WHISPERS IN THE FOG
© 1999 William Neill
Here is an essay I wrote in 1999. Enjoy!
Simplicity. Subtly. These are words I value highly in my landscape photography. I love making quiet and simple images. I strive to distill those aspects of nature that whisper, that entice the viewer to delve deeper— into the image and, most importantly, into nature.
A common tendency for landscape photographers is to include too much information. Too many mountains or trees. Too much foreground or sky. It is a natural and enthusiastic response to a great location or scene. Let’s describe it all! After all, it is the entire 360-degree experience of sound and smell that makes us raise up our camera. It is difficult to tell the whole story in one frame so what happens, most often, is that the resulting image is merely a description. Including too much has the effect of diluting the composition. Had the photographer paused to consider how to create a composition that encapsulates the experience, the viewer will have a better chance to sense the place through the photographer’s eyes. To distill is the key idea here; to isolate and concentrate the key elements of the photographer’s interaction with the scene. Through this process of focusing compositionally, the selective process gives one a better opportunity to discover a new viewpoint.
A few years ago (1993), I traveled to Sequoia National Park on an assignment for Sunset Magazine. My job was to photograph the Sequoia groves in the park, and especially the less-protected groves south of the park. As I drove into the first grove on my assignment list, a thick fog enveloped the sequoia forest. These conditions were not exactly the ideal conditions for the work at hand. Yet I was entranced. Perhaps I could make an image that would evoke the Sequoia’s timeless and epic qualities in a new way. And happily, the magazine sent me right when the dogwood were in bloom.
I spent the next few hours wondering amongst the dogwood and Giant Sequoia as the fog sifted through the woods. Slowly and subtly, the fog thickened and lightened on a soft breeze. I listened to a tape of Japanese flute music while I photographed, intensifying the wondrous experience.
What the fog provided me was a forest simplified. The combination of soft light, and the reduction of depth and detail provided by the fog allowed me to distill the key elements around me. I photographed dogwood branches, with their blossoms seemingly suspended in air and floating in the fog. With my wide angle lens captured two lone sequoias soaring up into the fog, an image that was later used in a Nike ad! I photographed a dogwood tree growing in front of a sequoia. I made vertical and horizontal images in panoramic format. The creative juices were flowing, and I worked the scene until no more ideas would come.
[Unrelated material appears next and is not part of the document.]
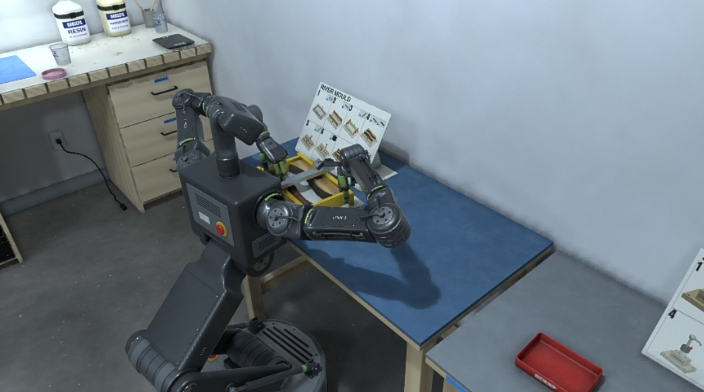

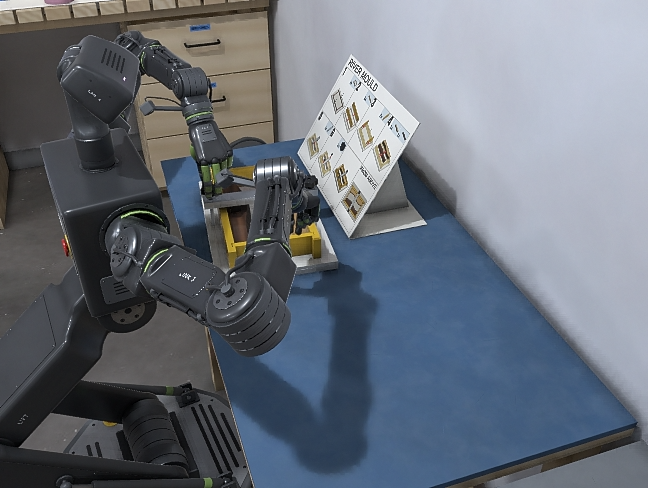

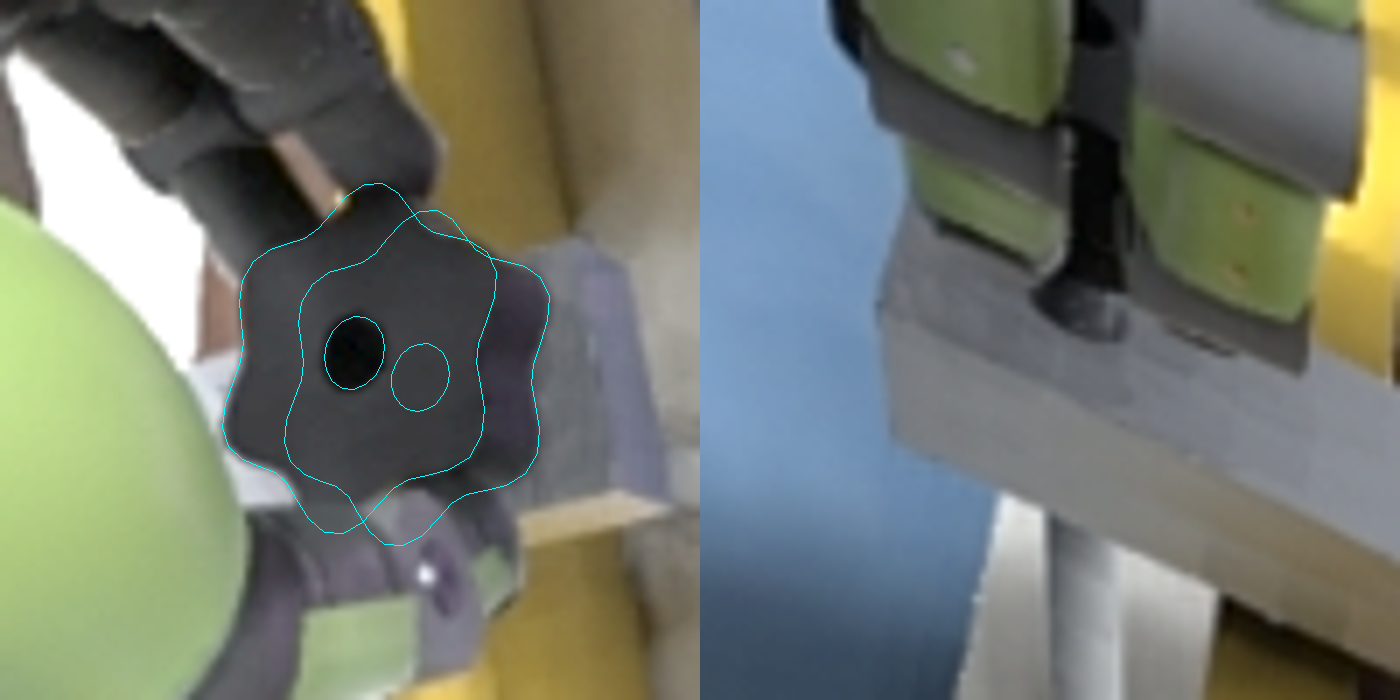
In the photograph shown here, “Giant sequoia and fir tree in the fog, Sequoia National Park, California 1993,” I chose a normal focal length 150mm lens for the 4×5. I composed the image so that the tree filled more than half the frame. The small fir tree contrasts dramatically with the massive sequoia. Only a small part of the huge tree is included in the photograph yet its presence is felt. The forest floor was cluttered with fallen branches, so I raised the front standard of my view camera to eliminate the distraction. This movement also served to keep the lines of the trees parallel. By not settling for the obvious approach—describing the whole tree—I discovered a fresh viewpoint, one that leaves the viewer to imagine the rest of the picture outside my frame.
The fog was gone the next day; the sun came out so was able to make the type of images needed for the assignment. Not surprisingly, the magazine did not use any of my photographs made in the fog, but many of them have been subsequently published and exhibited in galleries. It was a successful trip on all quarters, especially for me artistically!
My mantra, once again, is Simplicity and Subtly.